News Desk - The Cradle
Special Rapporteur Francesca Albanese says that the ’76 year oppression of Palestinians’ by Israel is at its most extreme stage
“Following nearly six months of unrelenting Israeli assault on occupied Gaza, it is my solemn duty to report on the worst of what humanity is capable of, and to present my findings,” Albanese said during the dialogue at the UN Human Rights Council in Geneva, where she was presenting her latest report titled "Anatomy of a Genocide."
“There are reasonable grounds to believe that the threshold indicating the commission of the crime of genocide … has been met,” Albanese added.
Albanese defined genocide as calculated actions committed with the desire to destroy, partially or in full, a nation, ethnicity, or racial or religious group.
“Israel has committed three acts of genocide with the requisite intent, causing seriously serious bodily or mental harm to members of the group, deliberately inflicting on the group conditions of life calculated to bring about its physical destruction in whole or in part, and imposing measures intended to prevent birth within the group,” the human rights expert said.
Albanese framed the ongoing genocide in Gaza as the most severe stage of a “long-standing settler-colonial process of erasure of the native Palestinians.”
“For over 76 years, this process has oppressed the Palestinians as a people in every way imaginable, crushing their inalienable right to self-determination demographically, economically, territorially, culturally, and politically,” she said. “[The] colonial amnesia of the West has condoned Israel's colonial settler project,” adding that “the world now sees the bitter fruit of the impunity afforded to Israel.
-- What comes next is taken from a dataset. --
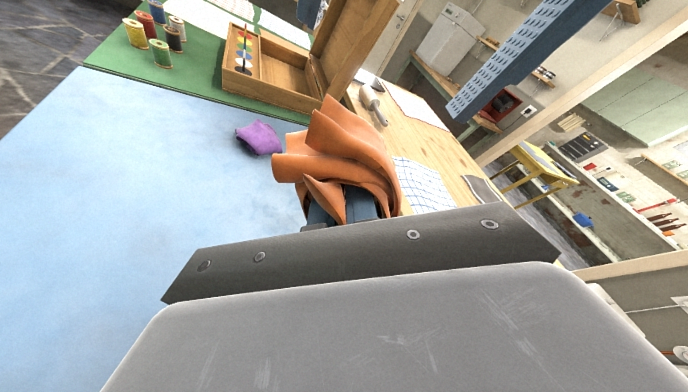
This was a tragedy foretold.”
Albanese asked member states to issue an arms embargo and sanctions on Israel in order for a repeat of the current catastrophe to be deterred.
Israel has previously expressed its distaste towards the UN special rapporteur. In February, Tel Aviv implemented a visa ban on Albanese for saying that the Palestinian resistance’s Al-Aqsa Flood operation was not ‘anti-jewish,’ but a reaction to Israel's oppression of the Palestinian people.
“If the UN wants to return to being a relevant body, its leaders must publicly disavow the antisemitic words of the ‘special envoy’ – and fire her permanently. Preventing her from entering Israel might remind her of the real reason why Hamas slaughtered babies, women, and [the elderly].” Israeli Foreign Minister Israel Katz and Interior Minister Moshe Arbel said in a joint statement.
In response, Albanese said that barring her entry into Israel was nothing new, as Tel Aviv has blocked other UN Special Rapporteurs since 2008.